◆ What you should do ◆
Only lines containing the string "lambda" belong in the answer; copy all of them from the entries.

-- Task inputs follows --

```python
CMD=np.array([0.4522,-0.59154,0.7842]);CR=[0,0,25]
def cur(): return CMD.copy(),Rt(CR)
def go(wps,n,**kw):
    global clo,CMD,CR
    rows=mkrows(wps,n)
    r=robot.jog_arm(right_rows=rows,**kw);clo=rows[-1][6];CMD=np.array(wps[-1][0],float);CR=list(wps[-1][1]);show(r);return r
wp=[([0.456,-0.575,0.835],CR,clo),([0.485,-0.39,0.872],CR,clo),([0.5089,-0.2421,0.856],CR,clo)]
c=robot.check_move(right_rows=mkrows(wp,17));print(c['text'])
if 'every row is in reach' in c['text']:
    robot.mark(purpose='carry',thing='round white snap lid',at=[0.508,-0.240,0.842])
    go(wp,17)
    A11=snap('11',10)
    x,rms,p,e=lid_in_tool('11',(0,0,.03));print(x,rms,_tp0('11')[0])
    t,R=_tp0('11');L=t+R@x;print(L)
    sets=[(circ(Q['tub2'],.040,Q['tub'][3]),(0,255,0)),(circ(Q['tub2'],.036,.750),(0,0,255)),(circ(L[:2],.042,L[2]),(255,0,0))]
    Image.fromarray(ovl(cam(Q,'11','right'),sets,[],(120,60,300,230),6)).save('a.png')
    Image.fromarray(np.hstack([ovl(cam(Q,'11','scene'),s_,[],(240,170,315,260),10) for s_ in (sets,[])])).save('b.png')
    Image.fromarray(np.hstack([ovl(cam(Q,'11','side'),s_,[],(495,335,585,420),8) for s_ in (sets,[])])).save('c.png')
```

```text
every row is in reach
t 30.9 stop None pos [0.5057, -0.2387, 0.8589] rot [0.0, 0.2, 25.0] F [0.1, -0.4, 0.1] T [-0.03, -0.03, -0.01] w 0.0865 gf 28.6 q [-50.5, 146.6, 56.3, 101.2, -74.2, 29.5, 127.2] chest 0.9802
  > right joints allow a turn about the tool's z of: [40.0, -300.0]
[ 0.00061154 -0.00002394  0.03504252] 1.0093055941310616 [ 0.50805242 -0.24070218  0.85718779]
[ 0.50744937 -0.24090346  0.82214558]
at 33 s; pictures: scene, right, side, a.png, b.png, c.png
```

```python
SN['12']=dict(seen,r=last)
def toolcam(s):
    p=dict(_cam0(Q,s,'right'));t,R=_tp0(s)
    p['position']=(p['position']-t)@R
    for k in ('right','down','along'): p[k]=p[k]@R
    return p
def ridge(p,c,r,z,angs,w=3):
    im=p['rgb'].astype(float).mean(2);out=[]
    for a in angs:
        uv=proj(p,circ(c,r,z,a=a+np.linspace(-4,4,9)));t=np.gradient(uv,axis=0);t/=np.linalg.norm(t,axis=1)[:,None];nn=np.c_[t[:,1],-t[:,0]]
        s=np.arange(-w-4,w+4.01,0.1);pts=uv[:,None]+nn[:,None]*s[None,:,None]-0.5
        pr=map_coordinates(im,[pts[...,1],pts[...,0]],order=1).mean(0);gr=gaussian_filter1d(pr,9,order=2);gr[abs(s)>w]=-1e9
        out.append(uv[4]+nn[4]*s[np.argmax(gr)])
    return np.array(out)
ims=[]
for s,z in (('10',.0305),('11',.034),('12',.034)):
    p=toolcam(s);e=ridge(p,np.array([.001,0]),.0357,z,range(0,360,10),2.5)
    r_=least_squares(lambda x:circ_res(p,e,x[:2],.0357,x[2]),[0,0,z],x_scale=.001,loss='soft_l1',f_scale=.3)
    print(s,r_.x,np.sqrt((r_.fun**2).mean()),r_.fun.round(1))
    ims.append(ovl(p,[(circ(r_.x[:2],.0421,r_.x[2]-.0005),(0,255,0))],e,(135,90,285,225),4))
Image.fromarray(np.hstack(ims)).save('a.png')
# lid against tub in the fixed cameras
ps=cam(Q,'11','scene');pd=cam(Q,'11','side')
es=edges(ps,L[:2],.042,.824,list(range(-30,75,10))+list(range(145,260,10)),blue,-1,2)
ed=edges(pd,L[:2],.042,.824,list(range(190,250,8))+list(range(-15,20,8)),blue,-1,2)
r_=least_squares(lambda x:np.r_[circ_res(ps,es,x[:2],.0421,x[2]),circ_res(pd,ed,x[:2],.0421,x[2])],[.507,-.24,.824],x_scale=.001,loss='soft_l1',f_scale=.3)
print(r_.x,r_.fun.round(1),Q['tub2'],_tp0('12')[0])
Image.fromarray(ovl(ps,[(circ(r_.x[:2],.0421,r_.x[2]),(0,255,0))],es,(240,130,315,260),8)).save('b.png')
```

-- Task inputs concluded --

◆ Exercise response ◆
    r_=least_squares(lambda x:circ_res(p,e,x[:2],.0357,x[2]),[0,0,z],x_scale=.001,loss='soft_l1',f_scale=.3)
r_=least_squares(lambda x:np.r_[circ_res(ps,es,x[:2],.0421,x[2]),circ_res(pd,ed,x[:2],.0421,x[2])],[.507,-.24,.824],x_scale=.001,loss='soft_l1',f_scale=.3)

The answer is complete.